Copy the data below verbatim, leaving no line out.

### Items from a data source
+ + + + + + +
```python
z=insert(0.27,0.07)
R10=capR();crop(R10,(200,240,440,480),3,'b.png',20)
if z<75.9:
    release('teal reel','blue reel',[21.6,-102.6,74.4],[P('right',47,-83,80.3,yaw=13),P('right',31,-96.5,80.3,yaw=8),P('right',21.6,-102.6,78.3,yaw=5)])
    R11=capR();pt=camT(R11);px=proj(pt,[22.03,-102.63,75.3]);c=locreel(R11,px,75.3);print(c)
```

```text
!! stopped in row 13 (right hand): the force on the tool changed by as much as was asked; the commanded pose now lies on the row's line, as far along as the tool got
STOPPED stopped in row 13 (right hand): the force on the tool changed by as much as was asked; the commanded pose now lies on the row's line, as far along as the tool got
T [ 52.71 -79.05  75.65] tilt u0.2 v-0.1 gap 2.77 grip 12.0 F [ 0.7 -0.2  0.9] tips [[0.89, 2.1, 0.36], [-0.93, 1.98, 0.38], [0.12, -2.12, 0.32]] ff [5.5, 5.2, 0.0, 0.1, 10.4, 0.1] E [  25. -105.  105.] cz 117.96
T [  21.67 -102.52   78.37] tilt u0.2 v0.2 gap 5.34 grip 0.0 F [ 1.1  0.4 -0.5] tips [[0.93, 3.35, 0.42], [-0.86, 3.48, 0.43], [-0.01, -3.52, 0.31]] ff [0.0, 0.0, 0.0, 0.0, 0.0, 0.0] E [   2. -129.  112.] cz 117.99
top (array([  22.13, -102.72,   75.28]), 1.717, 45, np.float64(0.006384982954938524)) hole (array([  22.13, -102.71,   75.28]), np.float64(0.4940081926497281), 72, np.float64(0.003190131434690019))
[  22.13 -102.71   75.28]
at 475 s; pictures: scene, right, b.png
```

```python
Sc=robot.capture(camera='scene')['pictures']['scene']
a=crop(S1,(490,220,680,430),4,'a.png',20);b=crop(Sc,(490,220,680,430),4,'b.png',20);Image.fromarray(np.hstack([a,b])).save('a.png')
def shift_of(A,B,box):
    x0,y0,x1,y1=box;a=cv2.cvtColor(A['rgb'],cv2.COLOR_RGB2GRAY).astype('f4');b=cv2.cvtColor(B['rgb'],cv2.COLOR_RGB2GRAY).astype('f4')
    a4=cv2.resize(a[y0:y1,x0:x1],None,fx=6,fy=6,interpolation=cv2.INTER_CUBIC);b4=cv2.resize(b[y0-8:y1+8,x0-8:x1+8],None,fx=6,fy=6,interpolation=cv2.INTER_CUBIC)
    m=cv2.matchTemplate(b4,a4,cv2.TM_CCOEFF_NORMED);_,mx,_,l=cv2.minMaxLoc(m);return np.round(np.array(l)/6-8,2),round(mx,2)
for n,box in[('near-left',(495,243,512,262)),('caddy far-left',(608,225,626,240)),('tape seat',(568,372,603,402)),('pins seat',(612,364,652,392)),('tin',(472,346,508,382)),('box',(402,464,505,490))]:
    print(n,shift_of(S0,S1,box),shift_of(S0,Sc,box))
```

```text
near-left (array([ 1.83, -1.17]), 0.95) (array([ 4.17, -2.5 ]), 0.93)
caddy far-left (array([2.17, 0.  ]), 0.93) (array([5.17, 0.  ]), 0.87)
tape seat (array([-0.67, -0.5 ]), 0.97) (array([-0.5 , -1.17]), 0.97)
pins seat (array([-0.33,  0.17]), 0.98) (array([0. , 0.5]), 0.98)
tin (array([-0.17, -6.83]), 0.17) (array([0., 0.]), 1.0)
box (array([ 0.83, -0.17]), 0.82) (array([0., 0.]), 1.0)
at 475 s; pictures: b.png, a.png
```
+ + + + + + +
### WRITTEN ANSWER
```python
z=insert(0.27,0.07)
R10=capR();crop(R10,(200,240,440,480),3,'b.png',20)
if z<75.9:
    release('teal reel','blue reel',[21.6,-102.6,74.4],[P('right',47,-83,80.3,yaw=13),P('right',31,-96.5,80.3,yaw=8),P('right',21.6,-102.6,78.3,yaw=5)])
    R11=capR();pt=camT(R11);px=proj(pt,[22.03,-102.63,75.3]);c=locreel(R11,px,75.3);print(c)
```

```text
!! stopped in row 13 (right hand): the force on the tool changed by as much as was asked; the commanded pose now lies on the row's line, as far along as the tool got
STOPPED stopped in row 13 (right hand): the force on the tool changed by as much as was asked; the commanded pose now lies on the row's line, as far along as the tool got
T [ 52.71 -79.05  75.65] tilt u0.2 v-0.1 gap 2.77 grip 12.0 F [ 0.7 -0.2  0.9] tips [[0.89, 2.1, 0.36], [-0.93, 1.98, 0.38], [0.12, -2.12, 0.32]] ff [5.5, 5.2, 0.0, 0.1, 10.4, 0.1] E [  25. -105.  105.] cz 117.96
T [  21.67 -102.52   78.37] tilt u0.2 v0.2 gap 5.34 grip 0.0 F [ 1.1  0.4 -0.5] tips [[0.93, 3.35, 0.42], [-0.86, 3.48, 0.43], [-0.01, -3.52, 0.31]] ff [0.0, 0.0, 0.0, 0.0, 0.0, 0.0] E [   2. -129.  112.] cz 117.99
top (array([  22.13, -102.72,   75.28]), 1.717, 45, np.float64(0.006384982954938524)) hole (array([  22.13, -102.71,   75.28]), np.float64(0.4940081926497281), 72, np.float64(0.003190131434690019))
[  22.13 -102.71   75.28]
at 475 s; pictures: scene, right, b.png
```

```python
Sc=robot.capture(camera='scene')['pictures']['scene']
a=crop(S1,(490,220,680,430),4,'a.png',20);b=crop(Sc,(490,220,680,430),4,'b.png',20);Image.fromarray(np.hstack([a,b])).save('a.png')
def shift_of(A,B,box):
    x0,y0,x1,y1=box;a=cv2.cvtColor(A['rgb'],cv2.COLOR_RGB2GRAY).astype('f4');b=cv2.cvtColor(B['rgb'],cv2.COLOR_RGB2GRAY).astype('f4')
    a4=cv2.resize(a[y0:y1,x0:x1],None,fx=6,fy=6,interpolation=cv2.INTER_CUBIC);b4=cv2.resize(b[y0-8:y1+8,x0-8:x1+8],None,fx=6,fy=6,interpolation=cv2.INTER_CUBIC)
    m=cv2.matchTemplate(b4,a4,cv2.TM_CCOEFF_NORMED);_,mx,_,l=cv2.minMaxLoc(m);return np.round(np.array(l)/6-8,2),round(mx,2)
for n,box in[('near-left',(495,243,512,262)),('caddy far-left',(608,225,626,240)),('tape seat',(568,372,603,402)),('pins seat',(612,364,652,392)),('tin',(472,346,508,382)),('box',(402,464,505,490))]:
    print(n,shift_of(S0,S1,box),shift_of(S0,Sc,box))
```

```text
near-left (array([ 1.83, -1.17]), 0.95) (array([ 4.17, -2.5 ]), 0.93)
caddy far-left (array([2.17, 0.  ]), 0.93) (array([5.17, 0.  ]), 0.87)
tape seat (array([-0.67, -0.5 ]), 0.97) (array([-0.5 , -1.17]), 0.97)
pins seat (array([-0.33,  0.17]), 0.98) (array([0. , 0.5]), 0.98)
tin (array([-0.17, -6.83]), 0.17) (array([0., 0.]), 1.0)
box (array([ 0.83, -0.17]), 0.82) (array([0., 0.]), 1.0)
at 475 s; pictures: b.png, a.png
```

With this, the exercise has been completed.